DLF recorded over 98 per cent collection in office rentals
The commercial real estate market is coming back to life after the severe blow it received during the prolonged nationwide lockdown. With offices opening slowly and renewed demand from growing sectors like e-commerce, developers are beginning to register commercial rentals and leasing fees again.
Sample this: Real estate major DLF reported over 98 per cent recovery in office rentals in the July-September quarter. It raked in Rs 720 crore in total, nine per cent higher than the previous quarter, with Rs 670 crore from office rentals. During the quarter, it signed a pre-leasing agreement of 770,000 square feet with Standard Chartered GBS in Chennai for setting up its largest campus globally. And, with the addition of Cyber Park in Gurugram, it now expects up to Rs 400 crore in additional revenue.
To further fuel its investment plans, DLF has secured its largest funding of Rs 2,400 crore from SBI.
While the long-term impact of ‘work from home’ is yet to be assessed, spacing out of existing offices will help its performance, the management informed DLF’s investors. In the retail space, all malls in key metros, except in Mumbai, are operational now. While retail footfall ranges between 35-40 per cent, per capita spending has gone up significantly.
According to Ashok Tyagi, director of DLF, the firm is now gearing up to launch a real estate investment trust (REIT) for the rental business. Its rental arm DLF Cyber City Developers is structuring its REIT in a 2:1 partnership with Singapore’s sovereign fund GIC by early 2022.
Others, like Uddhav Poddar, managing director of Bhumika Group, said the recovery in the commercial real estate market has been beyond expectations. The group, which has two major projects in Udaipur, witnessed rentals shoot up to 75 per cent of pre-Covid levels by September. “During the initial months, activities in the leasing market came to a standstill just like in construction. But as cities opened up from June, the recovery has been steady,” said Poddar.
“The markets in Noida and Ghaziabad were growing faster before the pandemic, as real estate is cheaper and potential for this region to become an alternative to Gurugram is very high. Since work for the Jewar Airport (on Yamuna Expressway) has begun, both land acquisition and construction activities have picked pace. While initial restrictions had hampered business, most of our projects have went back to pre-Covid levels,” said Manoj Gaur, MD of Gaur Group.
According to Niranjan Hiranandani, president, Assocham and Naredco, the Reserve Bank of India’s decision to open the window for restructuring loans to companies, individuals and MSMEs under mandated safeguards has been a big boost for the liquidity-strapped industry. A flexible repayment scheme under the new resolution framework will bring much-needed relief to developers and further help them in resuming operations smoothly.
While mid-segment hotels and leisure segments, which form a large chunk of rentals for smaller developers, continues to suffer. Mandeep Lamba, president-South Asia, HVS Anarock, expects them to lead the recovery in the overall hospitality sector in the coming quarters.

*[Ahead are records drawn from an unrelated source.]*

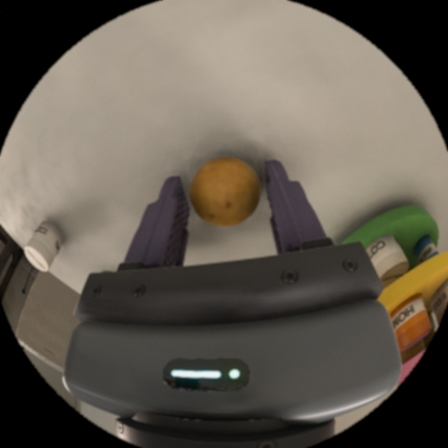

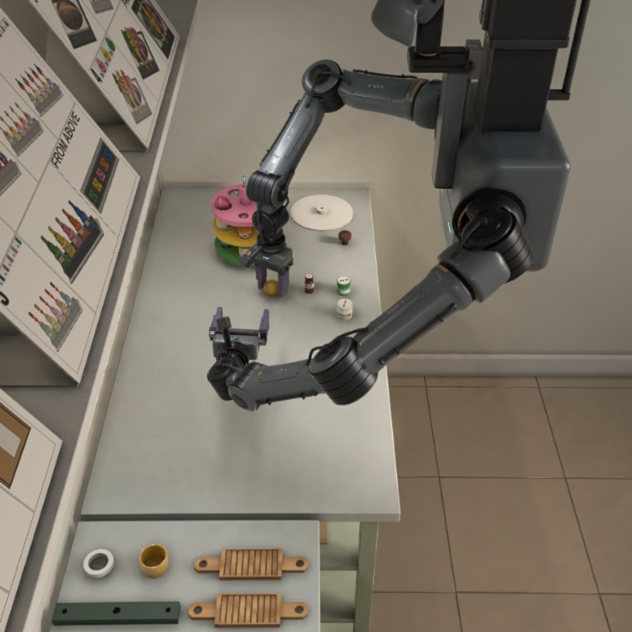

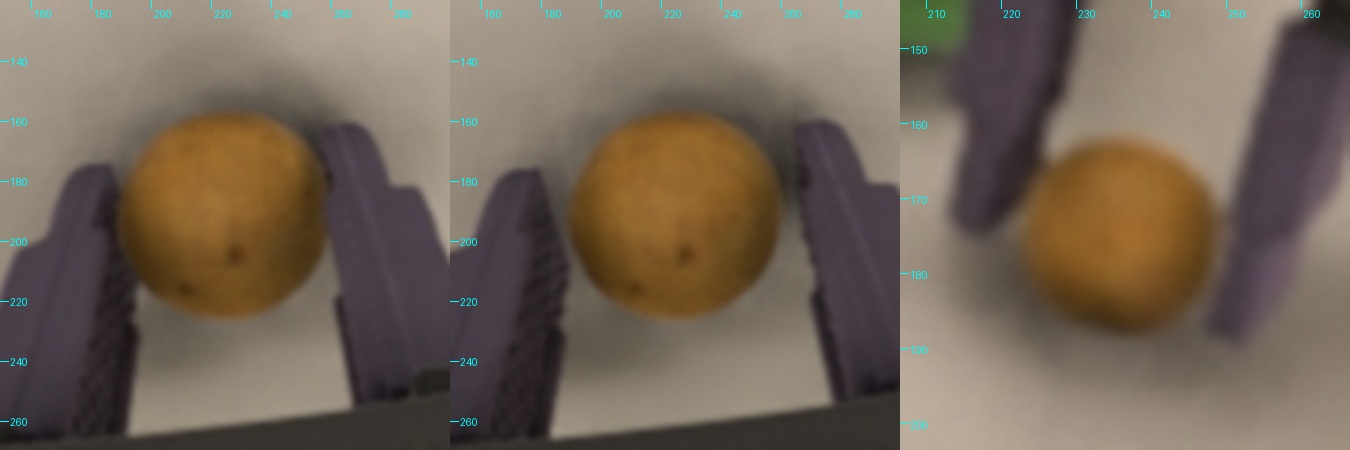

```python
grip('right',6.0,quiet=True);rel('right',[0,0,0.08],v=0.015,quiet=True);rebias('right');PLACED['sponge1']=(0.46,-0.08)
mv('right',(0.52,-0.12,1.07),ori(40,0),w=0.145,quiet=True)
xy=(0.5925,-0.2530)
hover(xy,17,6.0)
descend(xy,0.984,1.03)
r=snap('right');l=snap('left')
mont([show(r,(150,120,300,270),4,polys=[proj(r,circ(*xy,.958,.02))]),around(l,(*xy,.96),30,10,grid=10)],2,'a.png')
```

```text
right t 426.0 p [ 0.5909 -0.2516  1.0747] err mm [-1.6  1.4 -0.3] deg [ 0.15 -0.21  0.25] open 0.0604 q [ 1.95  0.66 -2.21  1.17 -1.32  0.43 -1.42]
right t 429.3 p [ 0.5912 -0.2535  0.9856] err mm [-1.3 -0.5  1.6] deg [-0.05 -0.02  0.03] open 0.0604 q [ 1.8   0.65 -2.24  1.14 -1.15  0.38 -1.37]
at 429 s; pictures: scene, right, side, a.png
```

According to experts, some of the transformations that offices now need to undergo will improve prospects for developers. Start-ups that are coming up due to the disruptions will create more demand. Further, demand from leaders in the e-commerce and data centre markets continues to grow with heightened demand for online purchases, cloud computing and over-the-top segments. While e-commerce giant Amazon added a 1.2 million sq ft fulfilment centre in October, Flipkart is planning to build an additional centre in Haryana.